La Secretaría de Derechos Humanos de la provincia, a cargo de Héctor Rubén Funes, formuló una denuncia penal ante la Oficina Unica del Ministerio Público Fiscal de General Acha, para que investigue presuntos casos de torturas que se estarían ejecutando en la Alcaidía local.

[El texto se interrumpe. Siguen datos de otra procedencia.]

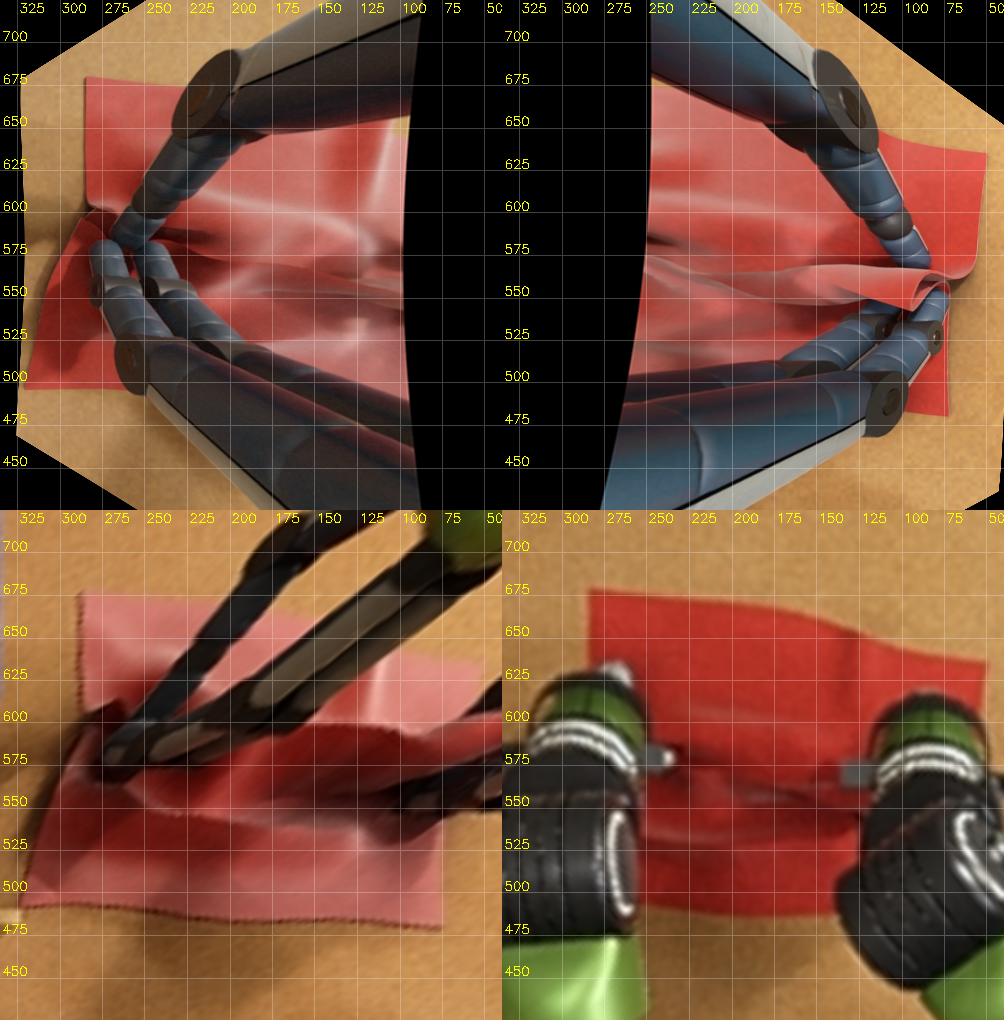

La presentación se hizo ayer pasadas las 14, por parte de un empleado de la repartición gubernamental.
Por otra parte hay trascendidos que indican que la denuncia radicada por la Secretaría de Derechos Humanos habría sido presentada a raíz de las denuncias que el abogado
- querellante del Caso Canale III- Omar Gebruers, realizó hace unos días en un medio radial de la ciudad de Santa Rosa, ocasión en la que habría manifestado que en la Alcaidía de G. Acha aún se "torturaba" a las personas que están privadas de la libertad.

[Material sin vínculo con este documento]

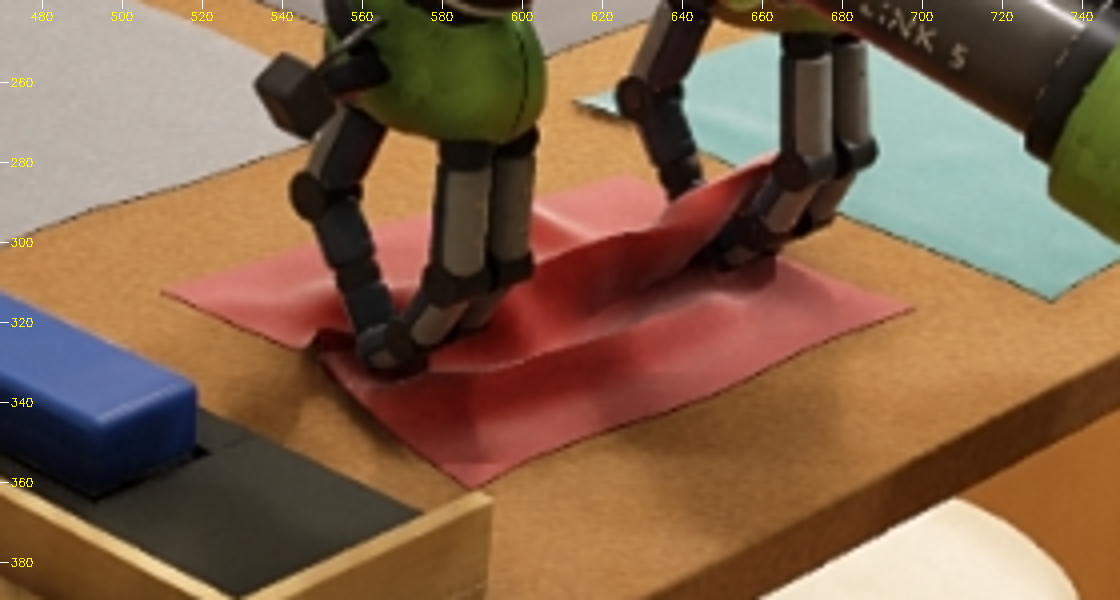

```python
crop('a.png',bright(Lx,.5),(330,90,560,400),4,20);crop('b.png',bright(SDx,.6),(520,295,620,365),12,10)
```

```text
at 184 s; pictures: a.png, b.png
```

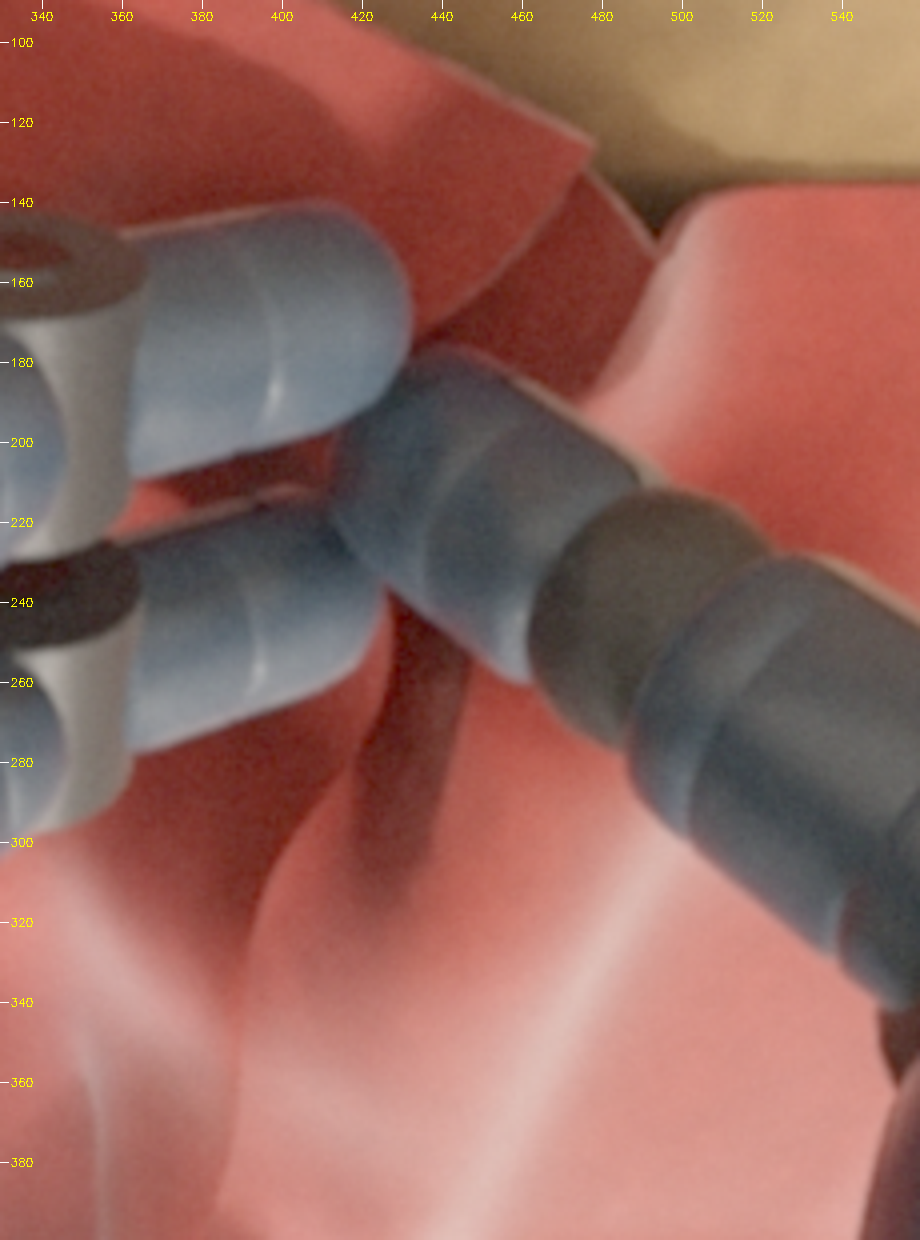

Ante las graves acusaciones realizadas por el profesional, al ser entrevistado por el Caso Canale III, el Secretario de Derechos Humanos Héctor Rubén Funes -previo asesoramiento legal- resolvió formular una denuncia penal para que la Fiscalía de esta localidad investigue si realmente sucede o han ocurrido este tipo de hechos.
El TIP.
Cabe recordarse que el Tribunal de Impugnación Penal apartó, a través de una dura resolución, al juez Manuel Alberto Álvarez (actualmente a cargo del Juzgado de Transición de G. Acha) para que continuase investigando en la causa anexa en la que 16 policías habían quedado exculpados de aplicar tormentos a varios presos.
Cómo llegó la causa al Tribunal de Impugnación, porque Alvarez le denegó a Gebruers el recurso de impugnación, por lo que fue en queja al TIP, que aceptó tratarlo. El abogado basó la queja en que Álvarez formuló una "errónea valoración de la prueba". Dijo textualmente: "La resolución carece de fundamentos tanto fácticos como jurídicos para su dictado. No resulta la consecuencia de un proceso deductivo lógico de evaluación y mérito de las pruebas producidas, habiéndose omitido deliberadamente el ordenamiento y producción de pruebas elementales para resolver la situación procesal de los imputados".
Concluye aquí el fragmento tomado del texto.